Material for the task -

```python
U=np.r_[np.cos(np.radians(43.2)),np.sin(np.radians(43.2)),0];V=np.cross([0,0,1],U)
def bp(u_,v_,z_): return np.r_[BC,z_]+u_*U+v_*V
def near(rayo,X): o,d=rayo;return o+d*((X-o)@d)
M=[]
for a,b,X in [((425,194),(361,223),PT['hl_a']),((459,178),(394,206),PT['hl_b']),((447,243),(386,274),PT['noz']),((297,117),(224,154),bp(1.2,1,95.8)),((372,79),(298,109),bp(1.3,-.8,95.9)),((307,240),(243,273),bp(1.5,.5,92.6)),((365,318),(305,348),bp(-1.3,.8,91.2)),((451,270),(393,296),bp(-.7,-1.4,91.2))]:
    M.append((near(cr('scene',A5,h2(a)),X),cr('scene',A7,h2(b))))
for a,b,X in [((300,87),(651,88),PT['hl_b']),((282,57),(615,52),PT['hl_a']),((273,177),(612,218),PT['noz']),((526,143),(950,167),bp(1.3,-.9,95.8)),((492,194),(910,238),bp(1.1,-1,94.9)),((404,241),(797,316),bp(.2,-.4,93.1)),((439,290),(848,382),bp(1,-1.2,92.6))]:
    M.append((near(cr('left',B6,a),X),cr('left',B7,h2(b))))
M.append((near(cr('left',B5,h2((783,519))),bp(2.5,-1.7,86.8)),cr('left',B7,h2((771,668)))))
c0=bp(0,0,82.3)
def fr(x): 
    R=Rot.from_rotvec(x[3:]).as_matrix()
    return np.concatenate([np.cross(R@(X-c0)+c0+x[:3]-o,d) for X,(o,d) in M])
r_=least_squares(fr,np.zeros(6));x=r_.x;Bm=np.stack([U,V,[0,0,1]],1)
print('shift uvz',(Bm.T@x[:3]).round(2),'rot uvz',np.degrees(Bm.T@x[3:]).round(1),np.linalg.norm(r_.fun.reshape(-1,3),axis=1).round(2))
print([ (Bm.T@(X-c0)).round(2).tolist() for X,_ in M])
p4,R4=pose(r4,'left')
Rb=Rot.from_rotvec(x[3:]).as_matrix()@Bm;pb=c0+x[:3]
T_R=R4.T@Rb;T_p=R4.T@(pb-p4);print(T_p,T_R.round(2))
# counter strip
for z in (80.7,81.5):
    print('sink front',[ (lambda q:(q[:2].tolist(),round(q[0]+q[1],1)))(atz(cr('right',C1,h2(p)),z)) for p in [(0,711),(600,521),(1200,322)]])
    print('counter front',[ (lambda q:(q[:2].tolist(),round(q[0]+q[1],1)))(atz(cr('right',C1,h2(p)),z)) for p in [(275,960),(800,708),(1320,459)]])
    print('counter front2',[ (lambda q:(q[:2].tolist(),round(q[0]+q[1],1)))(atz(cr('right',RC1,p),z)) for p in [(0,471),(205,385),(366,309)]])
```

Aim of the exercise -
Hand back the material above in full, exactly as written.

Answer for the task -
```python
U=np.r_[np.cos(np.radians(43.2)),np.sin(np.radians(43.2)),0];V=np.cross([0,0,1],U)
def bp(u_,v_,z_): return np.r_[BC,z_]+u_*U+v_*V
def near(rayo,X): o,d=rayo;return o+d*((X-o)@d)
M=[]
for a,b,X in [((425,194),(361,223),PT['hl_a']),((459,178),(394,206),PT['hl_b']),((447,243),(386,274),PT['noz']),((297,117),(224,154),bp(1.2,1,95.8)),((372,79),(298,109),bp(1.3,-.8,95.9)),((307,240),(243,273),bp(1.5,.5,92.6)),((365,318),(305,348),bp(-1.3,.8,91.2)),((451,270),(393,296),bp(-.7,-1.4,91.2))]:
    M.append((near(cr('scene',A5,h2(a)),X),cr('scene',A7,h2(b))))
for a,b,X in [((300,87),(651,88),PT['hl_b']),((282,57),(615,52),PT['hl_a']),((273,177),(612,218),PT['noz']),((526,143),(950,167),bp(1.3,-.9,95.8)),((492,194),(910,238),bp(1.1,-1,94.9)),((404,241),(797,316),bp(.2,-.4,93.1)),((439,290),(848,382),bp(1,-1.2,92.6))]:
    M.append((near(cr('left',B6,a),X),cr('left',B7,h2(b))))
M.append((near(cr('left',B5,h2((783,519))),bp(2.5,-1.7,86.8)),cr('left',B7,h2((771,668)))))
c0=bp(0,0,82.3)
def fr(x): 
    R=Rot.from_rotvec(x[3:]).as_matrix()
    return np.concatenate([np.cross(R@(X-c0)+c0+x[:3]-o,d) for X,(o,d) in M])
r_=least_squares(fr,np.zeros(6));x=r_.x;Bm=np.stack([U,V,[0,0,1]],1)
print('shift uvz',(Bm.T@x[:3]).round(2),'rot uvz',np.degrees(Bm.T@x[3:]).round(1),np.linalg.norm(r_.fun.reshape(-1,3),axis=1).round(2))
print([ (Bm.T@(X-c0)).round(2).tolist() for X,_ in M])
p4,R4=pose(r4,'left')
Rb=Rot.from_rotvec(x[3:]).as_matrix()@Bm;pb=c0+x[:3]
T_R=R4.T@Rb;T_p=R4.T@(pb-p4);print(T_p,T_R.round(2))
# counter strip
for z in (80.7,81.5):
    print('sink front',[ (lambda q:(q[:2].tolist(),round(q[0]+q[1],1)))(atz(cr('right',C1,h2(p)),z)) for p in [(0,711),(600,521),(1200,322)]])
    print('counter front',[ (lambda q:(q[:2].tolist(),round(q[0]+q[1],1)))(atz(cr('right',C1,h2(p)),z)) for p in [(275,960),(800,708),(1320,459)]])
    print('counter front2',[ (lambda q:(q[:2].tolist(),round(q[0]+q[1],1)))(atz(cr('right',RC1,p),z)) for p in [(0,471),(205,385),(366,309)]])
```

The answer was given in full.